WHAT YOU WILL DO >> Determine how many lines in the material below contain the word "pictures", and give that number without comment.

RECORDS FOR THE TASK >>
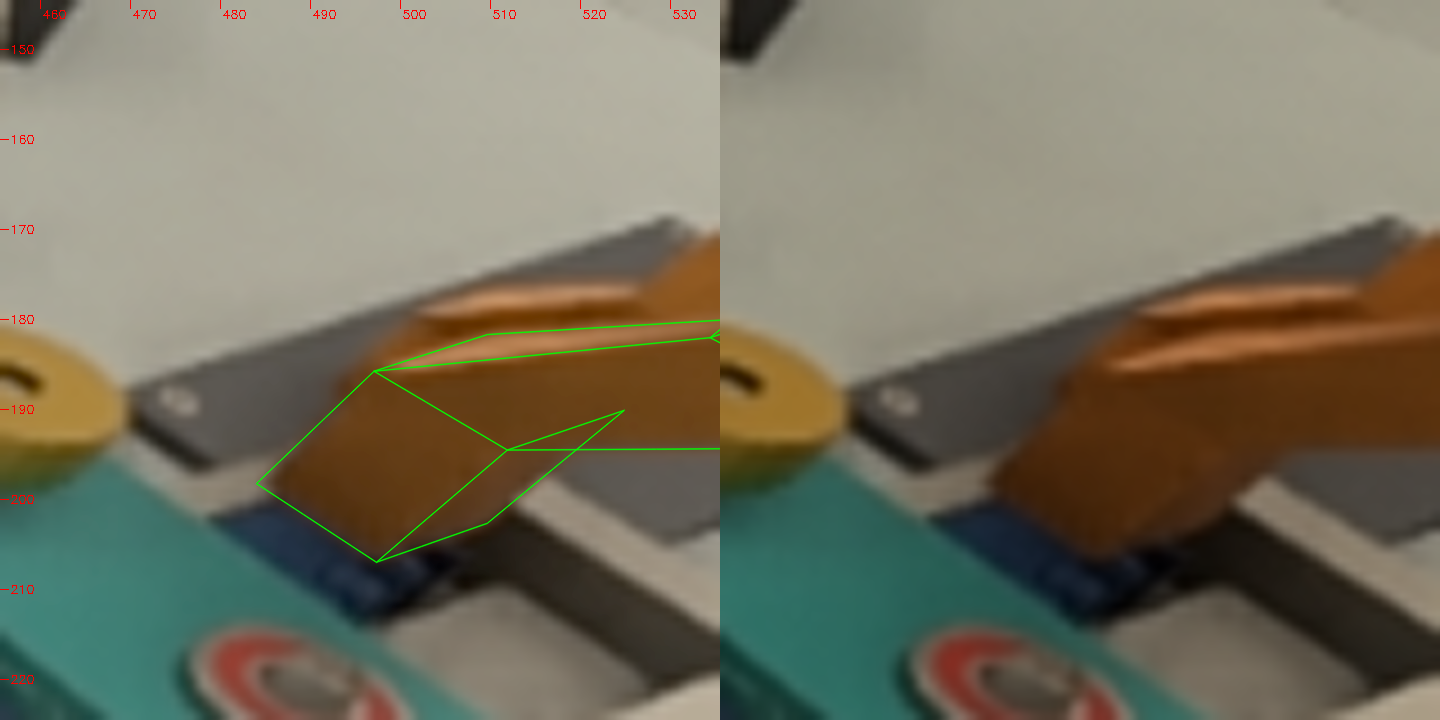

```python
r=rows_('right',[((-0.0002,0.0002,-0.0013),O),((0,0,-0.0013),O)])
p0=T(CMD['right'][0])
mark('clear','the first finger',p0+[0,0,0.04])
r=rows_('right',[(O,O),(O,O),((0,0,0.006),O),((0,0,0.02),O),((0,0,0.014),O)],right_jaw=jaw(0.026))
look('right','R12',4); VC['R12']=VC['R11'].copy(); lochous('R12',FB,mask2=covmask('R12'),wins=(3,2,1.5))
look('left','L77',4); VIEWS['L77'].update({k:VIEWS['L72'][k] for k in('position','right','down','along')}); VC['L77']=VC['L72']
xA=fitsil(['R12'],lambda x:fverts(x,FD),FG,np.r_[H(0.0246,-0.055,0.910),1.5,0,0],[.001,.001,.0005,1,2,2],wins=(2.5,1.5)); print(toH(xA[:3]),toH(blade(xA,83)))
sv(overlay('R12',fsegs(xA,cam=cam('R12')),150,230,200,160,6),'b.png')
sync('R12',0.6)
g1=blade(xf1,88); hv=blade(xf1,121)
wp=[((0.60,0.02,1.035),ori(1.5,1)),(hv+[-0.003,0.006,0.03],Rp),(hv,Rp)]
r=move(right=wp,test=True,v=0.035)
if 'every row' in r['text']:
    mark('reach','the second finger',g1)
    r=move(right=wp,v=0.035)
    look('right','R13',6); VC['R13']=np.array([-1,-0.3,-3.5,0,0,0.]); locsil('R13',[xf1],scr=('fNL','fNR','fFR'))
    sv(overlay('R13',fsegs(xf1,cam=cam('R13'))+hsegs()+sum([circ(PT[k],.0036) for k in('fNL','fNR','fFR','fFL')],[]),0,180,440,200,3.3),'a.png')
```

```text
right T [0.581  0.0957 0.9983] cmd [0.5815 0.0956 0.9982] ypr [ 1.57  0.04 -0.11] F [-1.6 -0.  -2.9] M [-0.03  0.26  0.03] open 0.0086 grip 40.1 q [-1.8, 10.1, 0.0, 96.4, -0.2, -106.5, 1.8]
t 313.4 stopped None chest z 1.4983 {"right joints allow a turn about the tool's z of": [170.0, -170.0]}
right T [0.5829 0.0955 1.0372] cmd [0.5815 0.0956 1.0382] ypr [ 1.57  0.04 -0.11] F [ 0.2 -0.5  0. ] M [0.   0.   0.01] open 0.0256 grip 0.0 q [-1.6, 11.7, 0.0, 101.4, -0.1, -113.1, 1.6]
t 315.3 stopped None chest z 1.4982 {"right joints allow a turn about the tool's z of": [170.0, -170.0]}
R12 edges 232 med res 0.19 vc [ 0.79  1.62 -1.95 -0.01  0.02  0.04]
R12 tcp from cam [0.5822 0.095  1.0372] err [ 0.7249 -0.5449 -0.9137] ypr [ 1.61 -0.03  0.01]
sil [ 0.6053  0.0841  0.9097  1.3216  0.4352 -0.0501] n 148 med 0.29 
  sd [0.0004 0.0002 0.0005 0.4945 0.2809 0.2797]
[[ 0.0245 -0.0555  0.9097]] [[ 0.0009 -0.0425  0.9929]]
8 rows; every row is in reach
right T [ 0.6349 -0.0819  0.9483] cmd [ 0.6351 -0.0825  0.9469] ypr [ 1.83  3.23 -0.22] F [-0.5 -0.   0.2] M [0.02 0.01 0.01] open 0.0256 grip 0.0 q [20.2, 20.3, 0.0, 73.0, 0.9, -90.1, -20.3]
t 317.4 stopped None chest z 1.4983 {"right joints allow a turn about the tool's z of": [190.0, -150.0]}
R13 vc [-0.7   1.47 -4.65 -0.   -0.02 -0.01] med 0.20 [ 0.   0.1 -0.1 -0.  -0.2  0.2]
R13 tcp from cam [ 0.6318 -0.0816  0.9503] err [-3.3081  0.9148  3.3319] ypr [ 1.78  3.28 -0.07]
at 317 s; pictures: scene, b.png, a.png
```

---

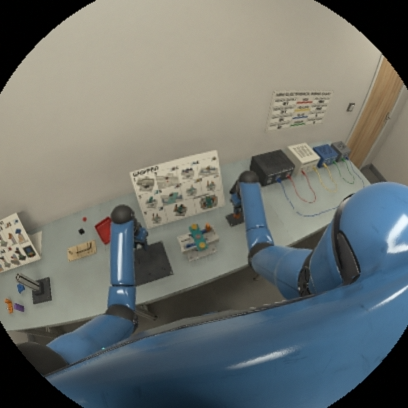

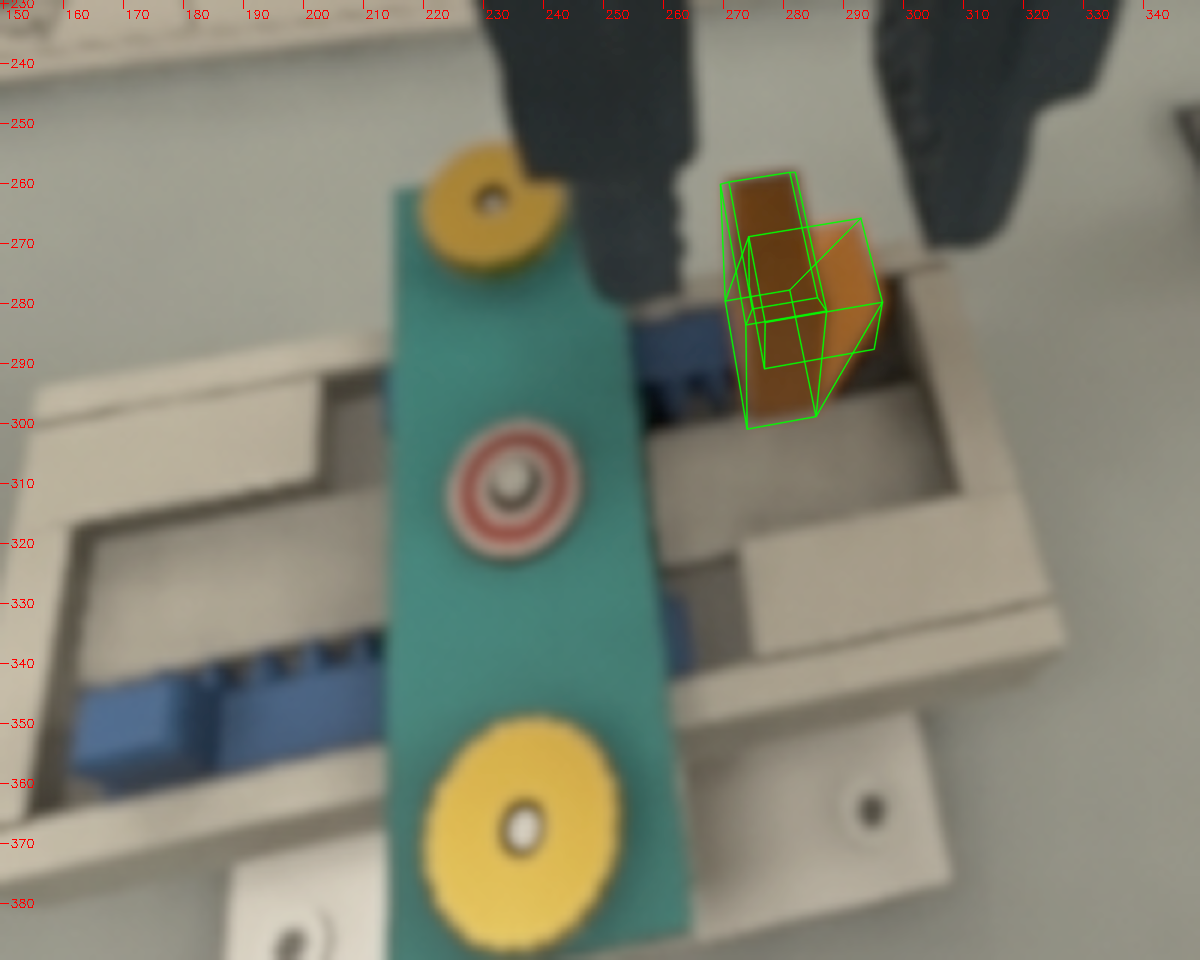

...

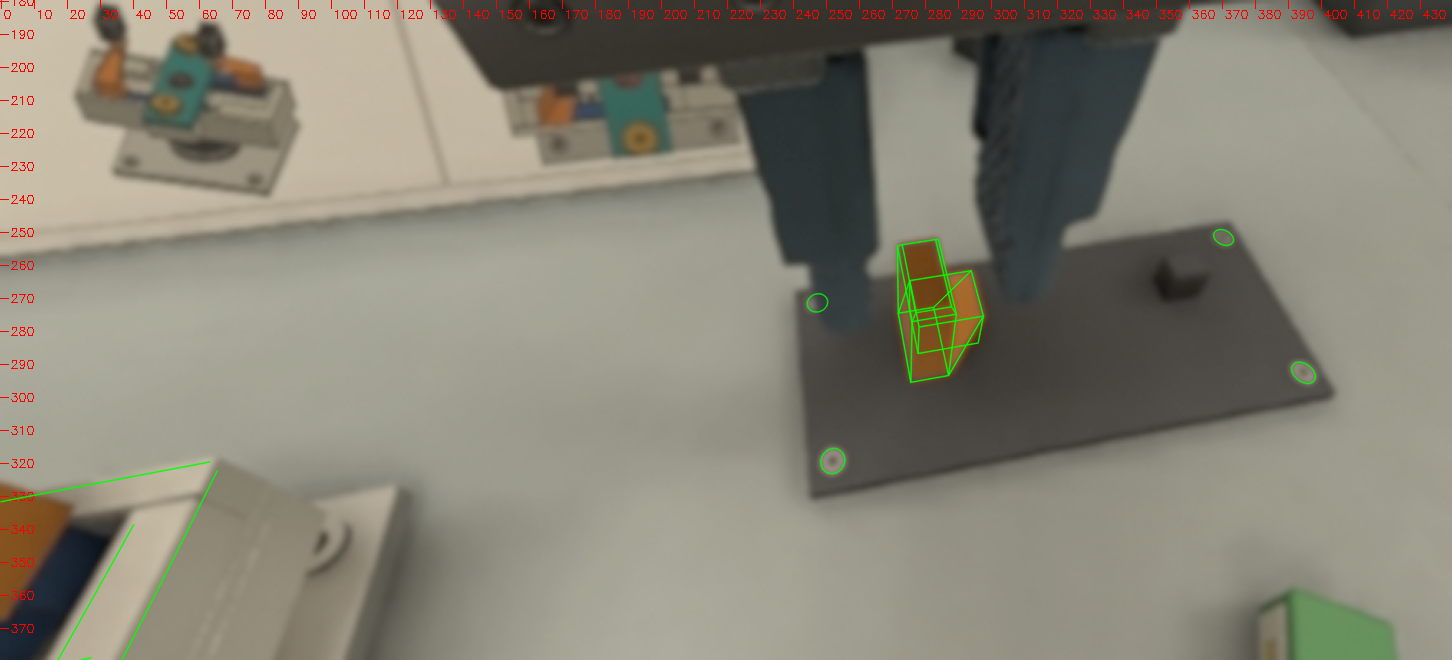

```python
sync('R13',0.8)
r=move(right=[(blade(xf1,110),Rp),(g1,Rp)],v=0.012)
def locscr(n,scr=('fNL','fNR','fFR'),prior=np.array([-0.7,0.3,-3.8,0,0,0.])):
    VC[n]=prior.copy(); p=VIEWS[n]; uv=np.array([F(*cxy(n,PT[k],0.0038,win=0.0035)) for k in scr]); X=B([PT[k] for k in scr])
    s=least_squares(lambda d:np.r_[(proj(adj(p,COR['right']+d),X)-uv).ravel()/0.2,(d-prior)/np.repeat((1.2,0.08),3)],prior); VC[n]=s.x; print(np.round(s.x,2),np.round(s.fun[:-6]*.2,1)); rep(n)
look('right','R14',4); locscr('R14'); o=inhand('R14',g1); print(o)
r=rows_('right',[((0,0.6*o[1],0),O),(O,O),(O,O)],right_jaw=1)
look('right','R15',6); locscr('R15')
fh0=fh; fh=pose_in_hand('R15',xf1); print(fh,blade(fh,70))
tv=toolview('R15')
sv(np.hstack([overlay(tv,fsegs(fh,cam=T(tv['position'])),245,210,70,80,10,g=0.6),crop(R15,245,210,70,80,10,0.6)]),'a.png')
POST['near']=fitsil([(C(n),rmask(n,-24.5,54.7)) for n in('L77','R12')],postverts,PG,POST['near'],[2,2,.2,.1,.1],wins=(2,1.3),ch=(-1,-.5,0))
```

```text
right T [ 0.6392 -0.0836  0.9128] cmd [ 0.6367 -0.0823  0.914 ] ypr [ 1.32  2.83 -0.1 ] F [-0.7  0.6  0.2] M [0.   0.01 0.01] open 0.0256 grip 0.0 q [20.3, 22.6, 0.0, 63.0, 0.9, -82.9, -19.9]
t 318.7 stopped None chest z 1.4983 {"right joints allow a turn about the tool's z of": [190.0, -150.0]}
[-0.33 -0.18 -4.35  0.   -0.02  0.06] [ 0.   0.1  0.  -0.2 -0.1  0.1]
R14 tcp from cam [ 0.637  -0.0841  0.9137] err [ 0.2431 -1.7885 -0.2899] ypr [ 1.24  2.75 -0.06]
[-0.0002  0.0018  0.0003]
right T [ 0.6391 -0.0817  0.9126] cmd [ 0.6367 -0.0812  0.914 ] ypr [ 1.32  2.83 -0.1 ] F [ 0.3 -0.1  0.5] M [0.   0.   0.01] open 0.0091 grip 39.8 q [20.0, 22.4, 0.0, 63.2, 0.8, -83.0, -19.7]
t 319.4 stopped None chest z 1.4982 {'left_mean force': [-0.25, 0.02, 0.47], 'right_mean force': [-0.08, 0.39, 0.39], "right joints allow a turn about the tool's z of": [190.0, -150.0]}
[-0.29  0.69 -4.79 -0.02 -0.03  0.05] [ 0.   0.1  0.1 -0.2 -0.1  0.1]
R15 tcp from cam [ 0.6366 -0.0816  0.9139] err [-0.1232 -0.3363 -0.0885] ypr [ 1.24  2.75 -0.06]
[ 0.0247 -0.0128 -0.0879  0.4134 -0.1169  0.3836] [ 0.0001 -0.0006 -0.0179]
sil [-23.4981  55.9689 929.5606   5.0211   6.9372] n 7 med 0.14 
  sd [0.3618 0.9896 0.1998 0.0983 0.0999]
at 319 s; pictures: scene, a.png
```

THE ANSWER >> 2